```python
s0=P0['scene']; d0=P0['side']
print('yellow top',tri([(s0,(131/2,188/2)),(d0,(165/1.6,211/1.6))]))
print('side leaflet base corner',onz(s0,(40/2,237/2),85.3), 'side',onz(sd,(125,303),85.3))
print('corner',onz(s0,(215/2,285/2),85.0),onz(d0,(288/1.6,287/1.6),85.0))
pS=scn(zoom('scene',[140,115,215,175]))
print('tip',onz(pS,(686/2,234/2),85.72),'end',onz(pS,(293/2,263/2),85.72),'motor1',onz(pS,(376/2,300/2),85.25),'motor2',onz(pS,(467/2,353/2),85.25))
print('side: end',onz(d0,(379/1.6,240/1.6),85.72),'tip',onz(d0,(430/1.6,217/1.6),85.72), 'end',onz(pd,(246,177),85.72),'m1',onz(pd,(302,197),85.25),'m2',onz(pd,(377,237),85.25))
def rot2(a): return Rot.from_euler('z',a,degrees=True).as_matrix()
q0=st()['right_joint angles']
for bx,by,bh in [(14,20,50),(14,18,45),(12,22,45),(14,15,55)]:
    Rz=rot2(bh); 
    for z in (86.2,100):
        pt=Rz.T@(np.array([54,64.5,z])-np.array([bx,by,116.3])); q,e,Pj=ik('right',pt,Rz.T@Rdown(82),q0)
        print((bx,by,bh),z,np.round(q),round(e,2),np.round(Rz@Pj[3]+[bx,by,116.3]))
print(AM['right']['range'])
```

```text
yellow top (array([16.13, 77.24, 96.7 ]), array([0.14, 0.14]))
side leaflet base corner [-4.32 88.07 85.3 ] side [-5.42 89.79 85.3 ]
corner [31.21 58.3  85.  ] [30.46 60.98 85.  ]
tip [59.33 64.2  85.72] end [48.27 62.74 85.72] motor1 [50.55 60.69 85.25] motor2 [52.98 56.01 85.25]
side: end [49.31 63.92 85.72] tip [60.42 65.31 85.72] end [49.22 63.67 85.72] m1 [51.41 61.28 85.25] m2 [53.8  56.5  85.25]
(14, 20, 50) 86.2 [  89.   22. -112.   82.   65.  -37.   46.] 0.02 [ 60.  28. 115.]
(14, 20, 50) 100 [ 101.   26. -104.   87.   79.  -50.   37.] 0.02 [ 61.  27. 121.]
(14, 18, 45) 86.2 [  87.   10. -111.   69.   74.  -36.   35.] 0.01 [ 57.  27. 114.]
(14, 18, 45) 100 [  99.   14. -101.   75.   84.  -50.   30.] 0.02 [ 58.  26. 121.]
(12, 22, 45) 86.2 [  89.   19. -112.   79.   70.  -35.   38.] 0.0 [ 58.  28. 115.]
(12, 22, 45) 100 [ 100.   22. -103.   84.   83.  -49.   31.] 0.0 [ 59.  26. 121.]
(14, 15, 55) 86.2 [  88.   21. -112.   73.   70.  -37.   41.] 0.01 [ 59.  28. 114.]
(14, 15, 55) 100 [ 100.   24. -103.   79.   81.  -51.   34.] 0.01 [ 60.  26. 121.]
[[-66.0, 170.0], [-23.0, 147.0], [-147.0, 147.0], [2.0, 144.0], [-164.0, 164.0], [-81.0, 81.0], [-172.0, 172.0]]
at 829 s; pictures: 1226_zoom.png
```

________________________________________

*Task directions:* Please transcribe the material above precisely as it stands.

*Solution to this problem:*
```python
s0=P0['scene']; d0=P0['side']
print('yellow top',tri([(s0,(131/2,188/2)),(d0,(165/1.6,211/1.6))]))
print('side leaflet base corner',onz(s0,(40/2,237/2),85.3), 'side',onz(sd,(125,303),85.3))
print('corner',onz(s0,(215/2,285/2),85.0),onz(d0,(288/1.6,287/1.6),85.0))
pS=scn(zoom('scene',[140,115,215,175]))
print('tip',onz(pS,(686/2,234/2),85.72),'end',onz(pS,(293/2,263/2),85.72),'motor1',onz(pS,(376/2,300/2),85.25),'motor2',onz(pS,(467/2,353/2),85.25))
print('side: end',onz(d0,(379/1.6,240/1.6),85.72),'tip',onz(d0,(430/1.6,217/1.6),85.72), 'end',onz(pd,(246,177),85.72),'m1',onz(pd,(302,197),85.25),'m2',onz(pd,(377,237),85.25))
def rot2(a): return Rot.from_euler('z',a,degrees=True).as_matrix()
q0=st()['right_joint angles']
for bx,by,bh in [(14,20,50),(14,18,45),(12,22,45),(14,15,55)]:
    Rz=rot2(bh); 
    for z in (86.2,100):
        pt=Rz.T@(np.array([54,64.5,z])-np.array([bx,by,116.3])); q,e,Pj=ik('right',pt,Rz.T@Rdown(82),q0)
        print((bx,by,bh),z,np.round(q),round(e,2),np.round(Rz@Pj[3]+[bx,by,116.3]))
print(AM['right']['range'])
```

```text
yellow top (array([16.13, 77.24, 96.7 ]), array([0.14, 0.14]))
side leaflet base corner [-4.32 88.07 85.3 ] side [-5.42 89.79 85.3 ]
corner [31.21 58.3  85.  ] [30.46 60.98 85.  ]
tip [59.33 64.2  85.72] end [48.27 62.74 85.72] motor1 [50.55 60.69 85.25] motor2 [52.98 56.01 85.25]
side: end [49.31 63.92 85.72] tip [60.42 65.31 85.72] end [49.22 63.67 85.72] m1 [51.41 61.28 85.25] m2 [53.8  56.5  85.25]
(14, 20, 50) 86.2 [  89.   22. -112.   82.   65.  -37.   46.] 0.02 [ 60.  28. 115.]
(14, 20, 50) 100 [ 101.   26. -104.   87.   79.  -50.   37.] 0.02 [ 61.  27. 121.]
(14, 18, 45) 86.2 [  87.   10. -111.   69.   74.  -36.   35.] 0.01 [ 57.  27. 114.]
(14, 18, 45) 100 [  99.   14. -101.   75.   84.  -50.   30.] 0.02 [ 58.  26. 121.]
(12, 22, 45) 86.2 [  89.   19. -112.   79.   70.  -35.   38.] 0.0 [ 58.  28. 115.]
(12, 22, 45) 100 [ 100.   22. -103.   84.   83.  -49.   31.] 0.0 [ 59.  26. 121.]
(14, 15, 55) 86.2 [  88.   21. -112.   73.   70.  -37.   41.] 0.01 [ 59.  28. 114.]
(14, 15, 55) 100 [ 100.   24. -103.   79.   81.  -51.   34.] 0.01 [ 60.  26. 121.]
[[-66.0, 170.0], [-23.0, 147.0], [-147.0, 147.0], [2.0, 144.0], [-164.0, 164.0], [-81.0, 81.0], [-172.0, 172.0]]
at 829 s; pictures: 1226_zoom.png
```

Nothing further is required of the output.